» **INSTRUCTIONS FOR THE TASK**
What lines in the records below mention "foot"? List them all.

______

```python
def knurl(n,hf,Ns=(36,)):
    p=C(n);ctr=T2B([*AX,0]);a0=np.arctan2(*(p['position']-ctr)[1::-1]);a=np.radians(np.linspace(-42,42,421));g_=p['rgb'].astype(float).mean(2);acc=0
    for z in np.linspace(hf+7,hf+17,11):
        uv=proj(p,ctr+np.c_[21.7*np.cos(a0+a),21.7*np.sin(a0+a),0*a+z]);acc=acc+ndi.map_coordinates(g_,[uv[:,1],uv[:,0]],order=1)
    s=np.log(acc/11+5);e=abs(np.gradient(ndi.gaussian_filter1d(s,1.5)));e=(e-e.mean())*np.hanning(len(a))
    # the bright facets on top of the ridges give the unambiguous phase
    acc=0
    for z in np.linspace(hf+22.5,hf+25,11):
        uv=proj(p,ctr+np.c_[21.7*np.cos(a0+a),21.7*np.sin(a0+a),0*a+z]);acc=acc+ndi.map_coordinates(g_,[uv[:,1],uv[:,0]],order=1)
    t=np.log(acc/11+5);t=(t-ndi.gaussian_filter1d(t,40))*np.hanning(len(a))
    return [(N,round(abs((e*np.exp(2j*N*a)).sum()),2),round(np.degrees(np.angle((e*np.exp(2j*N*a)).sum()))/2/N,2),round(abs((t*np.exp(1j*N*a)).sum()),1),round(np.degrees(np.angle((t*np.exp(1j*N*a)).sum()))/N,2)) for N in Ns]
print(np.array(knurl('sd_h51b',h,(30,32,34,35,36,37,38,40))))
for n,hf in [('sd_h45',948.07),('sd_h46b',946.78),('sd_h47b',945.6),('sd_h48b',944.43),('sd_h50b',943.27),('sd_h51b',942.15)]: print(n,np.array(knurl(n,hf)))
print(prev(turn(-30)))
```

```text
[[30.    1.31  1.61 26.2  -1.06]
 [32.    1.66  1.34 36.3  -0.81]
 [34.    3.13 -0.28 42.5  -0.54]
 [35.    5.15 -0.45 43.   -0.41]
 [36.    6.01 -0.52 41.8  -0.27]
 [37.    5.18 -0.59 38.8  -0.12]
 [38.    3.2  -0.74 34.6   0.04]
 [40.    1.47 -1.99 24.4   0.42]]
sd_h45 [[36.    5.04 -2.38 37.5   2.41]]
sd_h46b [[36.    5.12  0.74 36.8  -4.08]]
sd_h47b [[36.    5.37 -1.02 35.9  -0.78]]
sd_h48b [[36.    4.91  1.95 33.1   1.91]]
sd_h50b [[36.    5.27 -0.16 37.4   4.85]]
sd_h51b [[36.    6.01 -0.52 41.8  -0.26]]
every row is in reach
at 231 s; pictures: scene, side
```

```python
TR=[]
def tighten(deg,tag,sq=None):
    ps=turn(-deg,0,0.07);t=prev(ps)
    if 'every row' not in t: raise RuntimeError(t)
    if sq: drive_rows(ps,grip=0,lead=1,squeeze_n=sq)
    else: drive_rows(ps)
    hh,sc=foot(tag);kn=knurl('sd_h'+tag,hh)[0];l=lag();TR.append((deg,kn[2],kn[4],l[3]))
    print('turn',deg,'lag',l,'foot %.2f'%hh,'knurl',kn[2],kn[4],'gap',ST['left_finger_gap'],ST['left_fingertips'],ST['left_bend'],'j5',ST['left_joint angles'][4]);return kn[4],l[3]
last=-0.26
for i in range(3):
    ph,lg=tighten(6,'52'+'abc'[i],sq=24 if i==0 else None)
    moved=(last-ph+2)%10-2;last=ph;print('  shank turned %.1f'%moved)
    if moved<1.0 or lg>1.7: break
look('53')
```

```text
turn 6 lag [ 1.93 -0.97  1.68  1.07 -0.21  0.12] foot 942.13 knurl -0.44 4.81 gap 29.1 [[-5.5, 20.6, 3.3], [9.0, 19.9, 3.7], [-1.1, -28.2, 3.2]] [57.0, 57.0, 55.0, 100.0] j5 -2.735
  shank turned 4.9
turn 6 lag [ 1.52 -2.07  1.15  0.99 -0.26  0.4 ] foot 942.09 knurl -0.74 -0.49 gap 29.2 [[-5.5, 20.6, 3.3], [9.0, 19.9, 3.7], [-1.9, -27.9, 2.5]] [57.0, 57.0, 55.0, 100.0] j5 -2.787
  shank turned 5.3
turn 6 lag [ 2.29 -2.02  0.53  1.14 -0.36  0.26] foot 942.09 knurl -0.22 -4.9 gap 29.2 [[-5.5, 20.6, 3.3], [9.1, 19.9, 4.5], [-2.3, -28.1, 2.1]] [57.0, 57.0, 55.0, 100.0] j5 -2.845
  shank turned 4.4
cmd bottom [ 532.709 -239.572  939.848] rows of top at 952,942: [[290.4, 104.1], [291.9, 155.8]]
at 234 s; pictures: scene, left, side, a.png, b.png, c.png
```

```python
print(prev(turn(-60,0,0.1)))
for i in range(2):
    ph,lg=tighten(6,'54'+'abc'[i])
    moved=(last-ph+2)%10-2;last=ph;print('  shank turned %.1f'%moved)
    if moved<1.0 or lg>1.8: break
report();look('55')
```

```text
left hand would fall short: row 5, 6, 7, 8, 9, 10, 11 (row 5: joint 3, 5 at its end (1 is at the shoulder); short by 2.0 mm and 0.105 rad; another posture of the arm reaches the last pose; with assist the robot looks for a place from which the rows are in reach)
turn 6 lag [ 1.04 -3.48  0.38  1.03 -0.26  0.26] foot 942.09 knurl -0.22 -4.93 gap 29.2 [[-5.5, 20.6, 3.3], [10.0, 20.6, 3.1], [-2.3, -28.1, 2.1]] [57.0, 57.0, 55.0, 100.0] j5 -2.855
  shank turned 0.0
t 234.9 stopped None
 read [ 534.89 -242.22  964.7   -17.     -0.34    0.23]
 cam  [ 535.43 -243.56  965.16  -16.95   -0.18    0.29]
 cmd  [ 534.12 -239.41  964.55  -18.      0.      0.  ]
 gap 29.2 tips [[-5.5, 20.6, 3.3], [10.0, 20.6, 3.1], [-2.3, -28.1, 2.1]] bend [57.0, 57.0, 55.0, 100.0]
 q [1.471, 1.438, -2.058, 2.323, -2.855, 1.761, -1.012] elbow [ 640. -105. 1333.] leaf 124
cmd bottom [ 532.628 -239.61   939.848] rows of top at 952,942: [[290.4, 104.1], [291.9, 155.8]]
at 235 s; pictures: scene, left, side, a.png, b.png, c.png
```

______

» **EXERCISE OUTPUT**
    hh,sc=foot(tag);kn=knurl('sd_h'+tag,hh)[0];l=lag();TR.append((deg,kn[2],kn[4],l[3]))
    print('turn',deg,'lag',l,'foot %.2f'%hh,'knurl',kn[2],kn[4],'gap',ST['left_finger_gap'],ST['left_fingertips'],ST['left_bend'],'j5',ST['left_joint angles'][4]);return kn[4],l[3]
turn 6 lag [ 1.93 -0.97  1.68  1.07 -0.21  0.12] foot 942.13 knurl -0.44 4.81 gap 29.1 [[-5.5, 20.6, 3.3], [9.0, 19.9, 3.7], [-1.1, -28.2, 3.2]] [57.0, 57.0, 55.0, 100.0] j5 -2.735
turn 6 lag [ 1.52 -2.07  1.15  0.99 -0.26  0.4 ] foot 942.09 knurl -0.74 -0.49 gap 29.2 [[-5.5, 20.6, 3.3], [9.0, 19.9, 3.7], [-1.9, -27.9, 2.5]] [57.0, 57.0, 55.0, 100.0] j5 -2.787
turn 6 lag [ 2.29 -2.02  0.53  1.14 -0.36  0.26] foot 942.09 knurl -0.22 -4.9 gap 29.2 [[-5.5, 20.6, 3.3], [9.1, 19.9, 4.5], [-2.3, -28.1, 2.1]] [57.0, 57.0, 55.0, 100.0] j5 -2.845
turn 6 lag [ 1.04 -3.48  0.38  1.03 -0.26  0.26] foot 942.09 knurl -0.22 -4.93 gap 29.2 [[-5.5, 20.6, 3.3], [10.0, 20.6, 3.1], [-2.3, -28.1, 2.1]] [57.0, 57.0, 55.0, 100.0] j5 -2.855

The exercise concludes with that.